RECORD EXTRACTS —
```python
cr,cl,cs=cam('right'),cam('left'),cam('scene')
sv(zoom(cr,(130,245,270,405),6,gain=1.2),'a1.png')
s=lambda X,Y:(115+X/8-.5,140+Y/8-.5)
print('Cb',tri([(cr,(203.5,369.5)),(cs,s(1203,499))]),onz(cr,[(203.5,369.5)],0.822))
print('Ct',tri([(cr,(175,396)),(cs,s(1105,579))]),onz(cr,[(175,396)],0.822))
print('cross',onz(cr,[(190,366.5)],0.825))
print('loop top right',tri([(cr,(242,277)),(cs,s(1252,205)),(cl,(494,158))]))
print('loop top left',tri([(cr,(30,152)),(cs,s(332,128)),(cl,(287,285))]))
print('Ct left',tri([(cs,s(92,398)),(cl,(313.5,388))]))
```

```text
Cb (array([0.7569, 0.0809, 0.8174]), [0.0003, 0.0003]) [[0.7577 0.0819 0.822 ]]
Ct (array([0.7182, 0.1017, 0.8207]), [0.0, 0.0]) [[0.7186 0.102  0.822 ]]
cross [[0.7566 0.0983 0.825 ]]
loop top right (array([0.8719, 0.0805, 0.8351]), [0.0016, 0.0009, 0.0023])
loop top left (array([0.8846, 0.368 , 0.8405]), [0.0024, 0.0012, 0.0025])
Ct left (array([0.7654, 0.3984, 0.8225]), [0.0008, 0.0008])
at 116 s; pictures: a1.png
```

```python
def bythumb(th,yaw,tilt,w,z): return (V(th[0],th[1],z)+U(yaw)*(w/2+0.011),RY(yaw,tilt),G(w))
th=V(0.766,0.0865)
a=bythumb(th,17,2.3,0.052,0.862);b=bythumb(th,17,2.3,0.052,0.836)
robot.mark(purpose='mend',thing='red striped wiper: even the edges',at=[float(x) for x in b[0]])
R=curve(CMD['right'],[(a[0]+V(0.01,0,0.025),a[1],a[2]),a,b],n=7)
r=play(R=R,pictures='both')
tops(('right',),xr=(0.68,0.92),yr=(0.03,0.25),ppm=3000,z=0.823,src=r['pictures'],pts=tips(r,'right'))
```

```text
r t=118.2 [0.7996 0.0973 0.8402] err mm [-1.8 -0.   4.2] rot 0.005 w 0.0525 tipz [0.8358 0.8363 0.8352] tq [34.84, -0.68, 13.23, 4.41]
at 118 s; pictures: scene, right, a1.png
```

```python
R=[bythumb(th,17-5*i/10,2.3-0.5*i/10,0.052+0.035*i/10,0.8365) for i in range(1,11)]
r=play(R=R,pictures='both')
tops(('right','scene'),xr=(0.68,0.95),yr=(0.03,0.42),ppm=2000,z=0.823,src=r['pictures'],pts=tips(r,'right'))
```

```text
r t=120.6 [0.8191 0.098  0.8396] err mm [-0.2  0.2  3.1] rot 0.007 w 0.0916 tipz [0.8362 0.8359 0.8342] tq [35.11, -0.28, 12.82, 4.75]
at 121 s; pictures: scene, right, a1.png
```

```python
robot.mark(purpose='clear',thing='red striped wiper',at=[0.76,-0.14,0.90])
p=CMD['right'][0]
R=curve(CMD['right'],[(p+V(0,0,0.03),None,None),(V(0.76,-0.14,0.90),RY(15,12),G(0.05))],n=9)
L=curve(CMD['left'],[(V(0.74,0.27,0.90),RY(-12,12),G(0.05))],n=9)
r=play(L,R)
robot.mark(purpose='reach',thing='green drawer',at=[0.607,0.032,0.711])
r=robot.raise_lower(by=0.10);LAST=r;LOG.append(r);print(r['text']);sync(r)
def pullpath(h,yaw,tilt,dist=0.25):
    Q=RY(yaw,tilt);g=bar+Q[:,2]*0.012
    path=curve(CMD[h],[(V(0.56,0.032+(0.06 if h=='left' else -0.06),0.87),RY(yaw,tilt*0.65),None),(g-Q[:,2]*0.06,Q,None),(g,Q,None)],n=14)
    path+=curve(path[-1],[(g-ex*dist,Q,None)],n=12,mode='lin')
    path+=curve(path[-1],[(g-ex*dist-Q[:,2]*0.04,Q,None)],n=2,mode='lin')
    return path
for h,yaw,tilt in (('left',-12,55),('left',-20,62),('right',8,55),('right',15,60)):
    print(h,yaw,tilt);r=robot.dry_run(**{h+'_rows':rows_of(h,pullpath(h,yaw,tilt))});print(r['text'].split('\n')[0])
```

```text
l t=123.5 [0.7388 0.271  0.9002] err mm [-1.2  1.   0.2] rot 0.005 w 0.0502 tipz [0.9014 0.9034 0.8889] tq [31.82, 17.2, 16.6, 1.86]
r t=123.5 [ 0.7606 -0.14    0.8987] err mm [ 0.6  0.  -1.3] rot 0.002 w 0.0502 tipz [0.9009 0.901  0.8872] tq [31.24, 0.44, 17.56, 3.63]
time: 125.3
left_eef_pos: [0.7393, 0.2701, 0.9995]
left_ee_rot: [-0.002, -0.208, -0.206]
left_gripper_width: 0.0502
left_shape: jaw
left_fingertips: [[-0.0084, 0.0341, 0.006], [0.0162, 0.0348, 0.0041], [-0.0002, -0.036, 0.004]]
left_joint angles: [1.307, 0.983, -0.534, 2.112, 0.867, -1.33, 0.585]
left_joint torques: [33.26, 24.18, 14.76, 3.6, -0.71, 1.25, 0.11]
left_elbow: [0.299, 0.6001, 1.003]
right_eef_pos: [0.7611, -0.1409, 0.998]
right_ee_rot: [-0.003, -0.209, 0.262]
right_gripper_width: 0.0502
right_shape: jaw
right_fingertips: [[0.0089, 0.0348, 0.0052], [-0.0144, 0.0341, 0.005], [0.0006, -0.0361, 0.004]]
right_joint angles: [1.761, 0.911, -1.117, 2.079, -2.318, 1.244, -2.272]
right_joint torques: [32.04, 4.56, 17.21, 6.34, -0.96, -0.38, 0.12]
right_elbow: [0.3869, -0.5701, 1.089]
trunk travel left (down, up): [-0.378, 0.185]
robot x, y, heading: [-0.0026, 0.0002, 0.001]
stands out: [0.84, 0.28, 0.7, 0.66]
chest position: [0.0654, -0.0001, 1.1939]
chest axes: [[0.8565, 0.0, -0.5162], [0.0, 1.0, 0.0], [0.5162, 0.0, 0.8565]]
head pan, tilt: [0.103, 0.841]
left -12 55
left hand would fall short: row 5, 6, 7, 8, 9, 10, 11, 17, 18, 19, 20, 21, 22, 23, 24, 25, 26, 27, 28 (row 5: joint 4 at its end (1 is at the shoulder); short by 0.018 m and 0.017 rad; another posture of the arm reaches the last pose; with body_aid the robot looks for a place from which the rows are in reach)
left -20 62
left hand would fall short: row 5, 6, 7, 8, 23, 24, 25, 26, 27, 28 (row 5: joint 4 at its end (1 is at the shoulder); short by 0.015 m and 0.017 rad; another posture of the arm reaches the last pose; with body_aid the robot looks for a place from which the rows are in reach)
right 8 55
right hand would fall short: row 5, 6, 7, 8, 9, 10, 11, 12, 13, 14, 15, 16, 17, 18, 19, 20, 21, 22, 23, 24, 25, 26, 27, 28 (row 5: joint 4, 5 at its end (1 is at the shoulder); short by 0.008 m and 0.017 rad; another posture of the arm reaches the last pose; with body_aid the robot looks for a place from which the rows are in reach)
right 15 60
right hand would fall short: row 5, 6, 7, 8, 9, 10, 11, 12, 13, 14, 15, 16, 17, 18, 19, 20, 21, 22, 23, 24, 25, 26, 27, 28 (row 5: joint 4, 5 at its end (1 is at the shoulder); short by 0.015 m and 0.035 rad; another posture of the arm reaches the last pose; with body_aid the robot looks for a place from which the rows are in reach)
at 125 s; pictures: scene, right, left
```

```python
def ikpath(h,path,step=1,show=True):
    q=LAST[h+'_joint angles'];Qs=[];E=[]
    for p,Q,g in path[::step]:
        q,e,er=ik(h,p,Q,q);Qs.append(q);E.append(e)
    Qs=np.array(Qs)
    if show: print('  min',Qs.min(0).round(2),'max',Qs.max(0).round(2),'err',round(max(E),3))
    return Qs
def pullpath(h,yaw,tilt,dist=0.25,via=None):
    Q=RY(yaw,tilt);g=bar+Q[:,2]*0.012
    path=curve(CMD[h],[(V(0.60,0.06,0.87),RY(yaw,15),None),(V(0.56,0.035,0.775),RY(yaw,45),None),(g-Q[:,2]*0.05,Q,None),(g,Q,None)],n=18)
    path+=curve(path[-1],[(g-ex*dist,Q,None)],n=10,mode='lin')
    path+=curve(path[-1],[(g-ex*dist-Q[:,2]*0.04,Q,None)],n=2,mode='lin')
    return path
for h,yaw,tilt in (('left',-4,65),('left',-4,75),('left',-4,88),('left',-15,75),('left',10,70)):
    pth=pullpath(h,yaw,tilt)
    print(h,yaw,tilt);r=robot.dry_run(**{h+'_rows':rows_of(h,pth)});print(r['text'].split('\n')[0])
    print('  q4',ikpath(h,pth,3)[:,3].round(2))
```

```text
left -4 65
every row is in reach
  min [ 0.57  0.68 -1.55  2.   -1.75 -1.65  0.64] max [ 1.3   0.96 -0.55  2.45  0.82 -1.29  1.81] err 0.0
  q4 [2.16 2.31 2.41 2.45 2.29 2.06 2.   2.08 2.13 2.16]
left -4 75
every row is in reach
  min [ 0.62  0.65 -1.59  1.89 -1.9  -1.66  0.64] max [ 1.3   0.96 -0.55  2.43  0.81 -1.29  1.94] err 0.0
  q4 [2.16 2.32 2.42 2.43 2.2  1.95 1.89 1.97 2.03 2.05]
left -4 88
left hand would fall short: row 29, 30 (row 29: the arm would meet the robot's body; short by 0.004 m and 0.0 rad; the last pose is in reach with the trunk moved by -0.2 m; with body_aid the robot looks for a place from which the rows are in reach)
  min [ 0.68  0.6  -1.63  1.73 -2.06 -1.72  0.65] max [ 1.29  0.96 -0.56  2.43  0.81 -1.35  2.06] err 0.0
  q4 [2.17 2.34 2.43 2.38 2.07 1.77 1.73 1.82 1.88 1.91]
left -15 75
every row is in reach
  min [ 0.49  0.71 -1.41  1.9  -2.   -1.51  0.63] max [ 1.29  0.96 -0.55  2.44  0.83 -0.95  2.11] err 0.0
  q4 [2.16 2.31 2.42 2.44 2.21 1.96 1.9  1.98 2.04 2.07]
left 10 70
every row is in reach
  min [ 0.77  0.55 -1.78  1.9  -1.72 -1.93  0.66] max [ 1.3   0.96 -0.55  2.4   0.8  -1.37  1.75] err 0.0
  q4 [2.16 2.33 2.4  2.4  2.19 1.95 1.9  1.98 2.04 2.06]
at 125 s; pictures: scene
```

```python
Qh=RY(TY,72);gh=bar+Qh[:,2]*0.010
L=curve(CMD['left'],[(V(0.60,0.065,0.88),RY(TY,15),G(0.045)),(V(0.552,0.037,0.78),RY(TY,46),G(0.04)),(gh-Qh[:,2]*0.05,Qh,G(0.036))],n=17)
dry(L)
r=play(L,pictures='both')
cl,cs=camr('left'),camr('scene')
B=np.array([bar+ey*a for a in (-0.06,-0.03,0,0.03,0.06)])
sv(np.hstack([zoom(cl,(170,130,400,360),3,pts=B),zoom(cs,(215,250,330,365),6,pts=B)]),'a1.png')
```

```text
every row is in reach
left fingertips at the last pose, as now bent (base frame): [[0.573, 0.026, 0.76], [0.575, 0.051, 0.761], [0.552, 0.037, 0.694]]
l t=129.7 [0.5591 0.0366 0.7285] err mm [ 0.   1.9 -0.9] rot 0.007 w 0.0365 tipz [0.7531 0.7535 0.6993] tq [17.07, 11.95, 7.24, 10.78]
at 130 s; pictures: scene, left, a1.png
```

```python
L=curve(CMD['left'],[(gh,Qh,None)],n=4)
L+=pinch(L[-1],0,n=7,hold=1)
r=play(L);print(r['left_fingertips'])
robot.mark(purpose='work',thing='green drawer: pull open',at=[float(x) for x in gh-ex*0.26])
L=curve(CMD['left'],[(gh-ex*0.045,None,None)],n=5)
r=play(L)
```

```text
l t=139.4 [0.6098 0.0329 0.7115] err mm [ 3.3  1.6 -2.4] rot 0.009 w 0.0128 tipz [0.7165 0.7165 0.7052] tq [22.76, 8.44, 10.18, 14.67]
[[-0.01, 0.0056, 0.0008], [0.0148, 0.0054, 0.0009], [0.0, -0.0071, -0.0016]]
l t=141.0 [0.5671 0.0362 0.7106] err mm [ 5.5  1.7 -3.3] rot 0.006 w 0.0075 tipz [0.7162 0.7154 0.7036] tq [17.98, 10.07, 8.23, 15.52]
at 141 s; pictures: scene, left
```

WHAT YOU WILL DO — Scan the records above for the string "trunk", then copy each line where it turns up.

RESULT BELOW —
trunk travel left (down, up): [-0.378, 0.185]
left hand would fall short: row 29, 30 (row 29: the arm would meet the robot's body; short by 0.004 m and 0.0 rad; the last pose is in reach with the trunk moved by -0.2 m; with body_aid the robot looks for a place from which the rows are in reach)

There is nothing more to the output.